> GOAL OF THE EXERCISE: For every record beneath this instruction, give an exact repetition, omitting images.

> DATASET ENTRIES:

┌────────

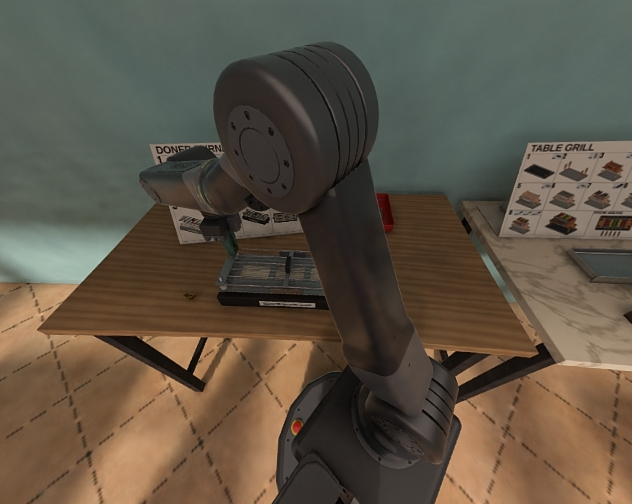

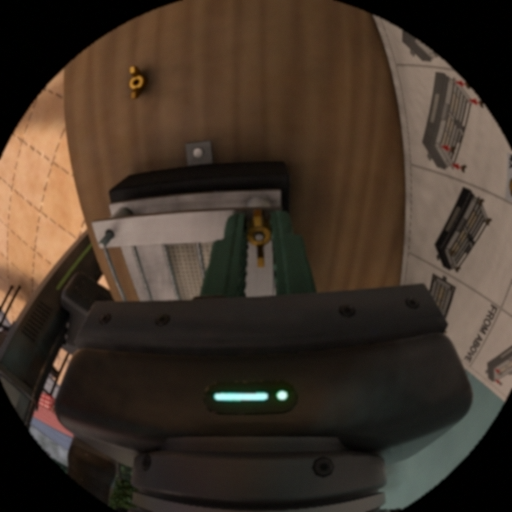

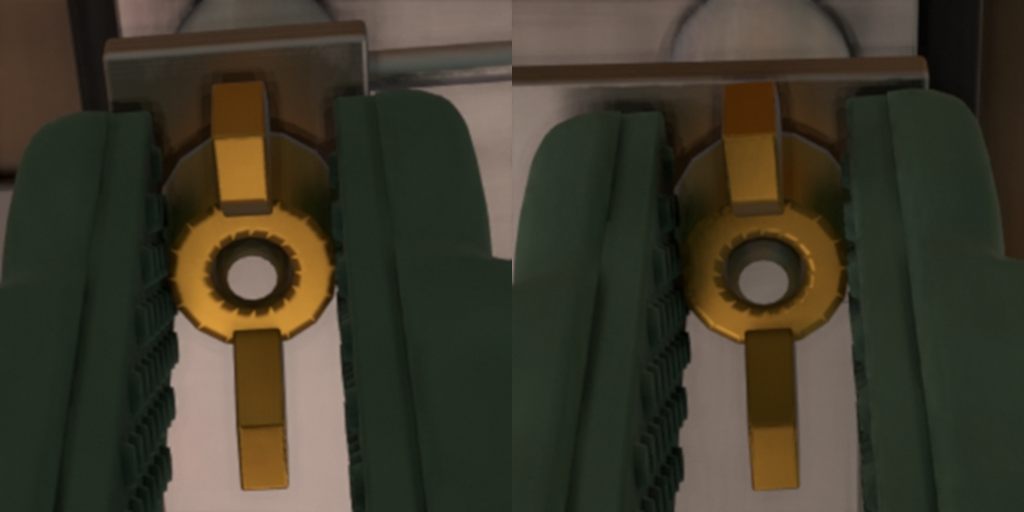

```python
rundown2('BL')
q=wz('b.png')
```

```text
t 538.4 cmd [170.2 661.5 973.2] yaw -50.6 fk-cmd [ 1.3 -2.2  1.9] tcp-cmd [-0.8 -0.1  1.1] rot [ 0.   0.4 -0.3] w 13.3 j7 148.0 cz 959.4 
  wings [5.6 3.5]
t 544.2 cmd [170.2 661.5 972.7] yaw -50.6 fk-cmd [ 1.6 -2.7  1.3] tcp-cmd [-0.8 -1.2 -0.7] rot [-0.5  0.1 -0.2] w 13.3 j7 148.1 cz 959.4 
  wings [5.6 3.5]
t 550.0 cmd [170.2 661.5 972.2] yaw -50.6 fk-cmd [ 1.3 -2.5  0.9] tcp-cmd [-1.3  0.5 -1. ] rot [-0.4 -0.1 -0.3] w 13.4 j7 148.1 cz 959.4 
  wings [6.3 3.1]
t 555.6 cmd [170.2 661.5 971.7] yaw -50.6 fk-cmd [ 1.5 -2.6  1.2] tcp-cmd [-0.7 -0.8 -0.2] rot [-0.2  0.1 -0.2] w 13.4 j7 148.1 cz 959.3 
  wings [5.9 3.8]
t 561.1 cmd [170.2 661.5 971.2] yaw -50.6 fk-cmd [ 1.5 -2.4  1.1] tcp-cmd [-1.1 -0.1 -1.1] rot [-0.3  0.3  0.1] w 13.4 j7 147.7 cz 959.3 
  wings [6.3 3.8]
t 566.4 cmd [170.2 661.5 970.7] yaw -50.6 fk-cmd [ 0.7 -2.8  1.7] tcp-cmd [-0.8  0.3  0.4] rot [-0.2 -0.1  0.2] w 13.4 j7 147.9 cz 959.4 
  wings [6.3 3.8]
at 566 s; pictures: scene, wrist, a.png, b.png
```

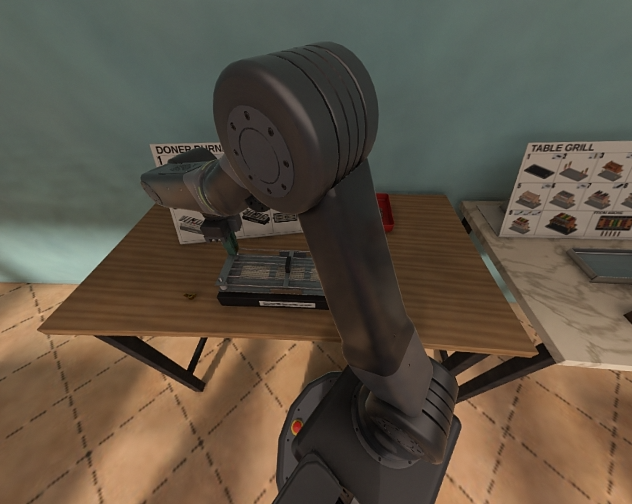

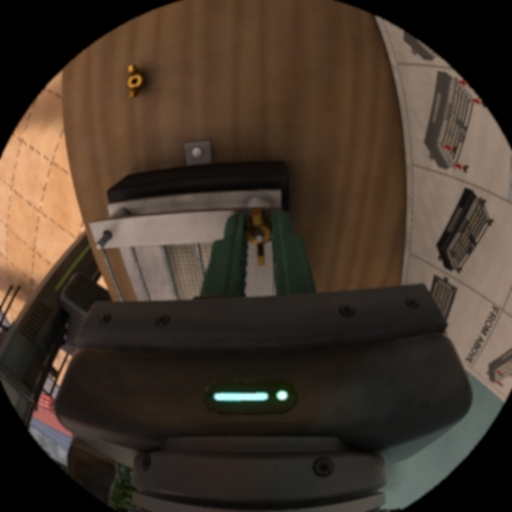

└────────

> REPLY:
```python
rundown2('BL')
q=wz('b.png')
```

```text
t 538.4 cmd [170.2 661.5 973.2] yaw -50.6 fk-cmd [ 1.3 -2.2  1.9] tcp-cmd [-0.8 -0.1  1.1] rot [ 0.   0.4 -0.3] w 13.3 j7 148.0 cz 959.4 
  wings [5.6 3.5]
t 544.2 cmd [170.2 661.5 972.7] yaw -50.6 fk-cmd [ 1.6 -2.7  1.3] tcp-cmd [-0.8 -1.2 -0.7] rot [-0.5  0.1 -0.2] w 13.3 j7 148.1 cz 959.4 
  wings [5.6 3.5]
t 550.0 cmd [170.2 661.5 972.2] yaw -50.6 fk-cmd [ 1.3 -2.5  0.9] tcp-cmd [-1.3  0.5 -1. ] rot [-0.4 -0.1 -0.3] w 13.4 j7 148.1 cz 959.4 
  wings [6.3 3.1]
t 555.6 cmd [170.2 661.5 971.7] yaw -50.6 fk-cmd [ 1.5 -2.6  1.2] tcp-cmd [-0.7 -0.8 -0.2] rot [-0.2  0.1 -0.2] w 13.4 j7 148.1 cz 959.3 
  wings [5.9 3.8]
t 561.1 cmd [170.2 661.5 971.2] yaw -50.6 fk-cmd [ 1.5 -2.4  1.1] tcp-cmd [-1.1 -0.1 -1.1] rot [-0.3  0.3  0.1] w 13.4 j7 147.7 cz 959.3 
  wings [6.3 3.8]
t 566.4 cmd [170.2 661.5 970.7] yaw -50.6 fk-cmd [ 0.7 -2.8  1.7] tcp-cmd [-0.8  0.3  0.4] rot [-0.2 -0.1  0.2] w 13.4 j7 147.9 cz 959.4 
  wings [6.3 3.8]
at 566 s; pictures: scene, wrist, a.png, b.png
```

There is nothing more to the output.